P. ¿O sea que nunca dijo en serio todo eso que puso a pensar a muchos?
R. Mirá: lo peor que uno puede hacer es tomarse en serio. Todos los que se toman demasiado en serio acaban siendo un chiste de sí mismos. Necesitamos una o dos generaciones que no se tomen demasiado en serio, y verás cómo salimos adelante.
P. No quiero invadir su intimidad, pero no resisto la tentación de preguntarle si está felizmente casada o si es divorciada o separada, si tiene hijos, si tiene nietos…
R. Decís que no querés invadirme, pero parecés el George W. Bush de mi intimidad… De mi vida privada solo te voy a contar que ahora me encanta la sopa, especialmente la de coliflor con brócoli.
P. Volviendo a las generaciones, ¿qué pasó con la suya, la que quería cambiar el mundo?
R. Bueno, ahí está: trabajando, envejeciendo y criando Mafalditas.

P. ¿Cree que, después de que su generación tuvo acceso al poder, América Latina es mejor?
R. No y sí… sí y no… ¿Hay milicos de bigote y gafas oscuras en los palacios de gobierno?

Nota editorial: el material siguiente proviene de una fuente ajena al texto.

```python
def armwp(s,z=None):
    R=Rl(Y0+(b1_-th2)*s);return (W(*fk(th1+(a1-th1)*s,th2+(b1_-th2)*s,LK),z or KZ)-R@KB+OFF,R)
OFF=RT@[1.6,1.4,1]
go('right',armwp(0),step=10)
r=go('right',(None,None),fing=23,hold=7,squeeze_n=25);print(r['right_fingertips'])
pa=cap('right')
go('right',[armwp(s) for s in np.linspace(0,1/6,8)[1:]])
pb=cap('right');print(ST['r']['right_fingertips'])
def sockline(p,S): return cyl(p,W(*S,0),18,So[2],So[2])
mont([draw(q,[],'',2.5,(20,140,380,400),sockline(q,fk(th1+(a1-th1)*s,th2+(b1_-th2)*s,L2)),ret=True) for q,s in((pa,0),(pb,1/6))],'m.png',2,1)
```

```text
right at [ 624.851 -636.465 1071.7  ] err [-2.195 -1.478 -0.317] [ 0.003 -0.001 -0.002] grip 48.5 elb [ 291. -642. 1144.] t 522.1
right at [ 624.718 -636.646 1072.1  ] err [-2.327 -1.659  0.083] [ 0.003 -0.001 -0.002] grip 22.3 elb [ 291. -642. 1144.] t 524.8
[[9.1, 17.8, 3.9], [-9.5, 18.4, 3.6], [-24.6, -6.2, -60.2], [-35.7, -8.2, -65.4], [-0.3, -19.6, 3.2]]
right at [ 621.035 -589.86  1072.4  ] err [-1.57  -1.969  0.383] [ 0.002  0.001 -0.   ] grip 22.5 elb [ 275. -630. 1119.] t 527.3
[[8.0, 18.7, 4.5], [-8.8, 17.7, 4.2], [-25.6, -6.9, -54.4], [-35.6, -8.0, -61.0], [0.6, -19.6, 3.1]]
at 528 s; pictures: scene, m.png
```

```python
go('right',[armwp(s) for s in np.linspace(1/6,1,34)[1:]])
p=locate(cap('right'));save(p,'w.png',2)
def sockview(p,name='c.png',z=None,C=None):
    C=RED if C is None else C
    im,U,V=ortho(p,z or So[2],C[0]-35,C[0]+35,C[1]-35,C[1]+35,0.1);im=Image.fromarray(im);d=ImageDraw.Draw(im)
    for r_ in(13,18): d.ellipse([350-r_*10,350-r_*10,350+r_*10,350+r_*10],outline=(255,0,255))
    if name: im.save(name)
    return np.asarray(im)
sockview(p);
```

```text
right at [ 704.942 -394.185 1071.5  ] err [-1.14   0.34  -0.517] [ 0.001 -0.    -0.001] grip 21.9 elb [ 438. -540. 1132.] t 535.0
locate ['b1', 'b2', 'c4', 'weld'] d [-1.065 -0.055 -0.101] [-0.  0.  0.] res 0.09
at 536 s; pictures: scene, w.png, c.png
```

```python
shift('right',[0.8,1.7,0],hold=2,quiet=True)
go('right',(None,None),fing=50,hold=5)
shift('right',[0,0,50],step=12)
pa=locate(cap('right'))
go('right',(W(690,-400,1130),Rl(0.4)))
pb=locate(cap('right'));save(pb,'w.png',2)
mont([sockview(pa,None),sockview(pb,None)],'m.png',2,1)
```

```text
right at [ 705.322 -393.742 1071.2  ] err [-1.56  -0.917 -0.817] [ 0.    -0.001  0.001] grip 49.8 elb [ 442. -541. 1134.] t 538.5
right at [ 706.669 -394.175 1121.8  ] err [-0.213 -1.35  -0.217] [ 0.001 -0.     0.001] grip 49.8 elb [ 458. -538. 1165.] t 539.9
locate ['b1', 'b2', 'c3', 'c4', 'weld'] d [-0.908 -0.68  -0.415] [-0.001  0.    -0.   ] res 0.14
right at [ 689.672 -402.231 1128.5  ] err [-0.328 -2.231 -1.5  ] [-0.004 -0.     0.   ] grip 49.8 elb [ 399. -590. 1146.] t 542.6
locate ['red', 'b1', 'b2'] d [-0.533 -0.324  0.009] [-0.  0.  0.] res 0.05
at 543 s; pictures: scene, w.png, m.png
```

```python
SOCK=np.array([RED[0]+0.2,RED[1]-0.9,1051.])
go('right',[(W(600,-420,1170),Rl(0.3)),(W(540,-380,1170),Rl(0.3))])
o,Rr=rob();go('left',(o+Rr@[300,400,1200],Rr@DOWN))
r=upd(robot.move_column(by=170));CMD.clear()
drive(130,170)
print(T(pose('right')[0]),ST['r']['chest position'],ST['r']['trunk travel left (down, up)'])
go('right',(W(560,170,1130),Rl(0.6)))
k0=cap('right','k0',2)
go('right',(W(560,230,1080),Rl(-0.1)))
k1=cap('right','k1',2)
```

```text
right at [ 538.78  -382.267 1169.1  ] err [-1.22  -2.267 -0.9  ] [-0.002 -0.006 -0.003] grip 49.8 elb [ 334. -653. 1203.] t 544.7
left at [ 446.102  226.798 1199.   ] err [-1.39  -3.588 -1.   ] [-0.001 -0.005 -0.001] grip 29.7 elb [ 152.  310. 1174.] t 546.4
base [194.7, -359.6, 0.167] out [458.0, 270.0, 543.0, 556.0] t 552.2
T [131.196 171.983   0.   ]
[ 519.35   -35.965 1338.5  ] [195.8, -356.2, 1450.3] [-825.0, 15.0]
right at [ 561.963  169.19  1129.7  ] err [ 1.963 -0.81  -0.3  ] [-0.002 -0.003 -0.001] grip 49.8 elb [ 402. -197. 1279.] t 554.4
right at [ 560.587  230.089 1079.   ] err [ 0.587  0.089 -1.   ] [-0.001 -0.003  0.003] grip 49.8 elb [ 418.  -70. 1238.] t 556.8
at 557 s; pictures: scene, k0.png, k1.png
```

No. ¿Hay asesinatos políticos, injusticias, persecuciones? Sí. ¿Está en la Casa Blanca un sujeto llamado Henry Kissinger, que autorizaba matanzas y bloqueos económicos? No. ¿Hay boludos que talan árboles, acaban con la fauna, ensucian los ríos, envenenan el aire? Sí. ¿Hay epidemias de viruela? No. ¿Hay gente que busca comida en la basura? Sí.
P. Habiendo nacido en una mesa de dibujo, rodeada de lápices, plumillas, tinteros y otros elementos milenarios, ¿se siente cómoda al saber que sus imágenes circulan profusamente por Internet?
R. ¡Y cómo no me voy a sentir cómoda! ¡Bienvenido el progreso! Es cierto que nací en una mesa de dibujo, la de Quinito, pero acordate que yo he actuado en páginas de diario y revista, en libros, en marionetas, en cine, en televisión y hasta en teatro. Como diría Susanita copiando un aviso de jabones, para mí Internet “es como una segunda piel”.
P. Este año, cuando cumple los 50, ¿qué le diría a una niña como Mafalda si se encontrara con ella?
R. Lo de siempre: ¡ñac!

Me despedí de Mafalda porque sospeché que ese ¡ñac! era una invitación a terminar nuestra entrevista. Afuera me esperaba Susanita, por lo que pedí a la portera que me permitiera escabullirme por la puerta del servicio.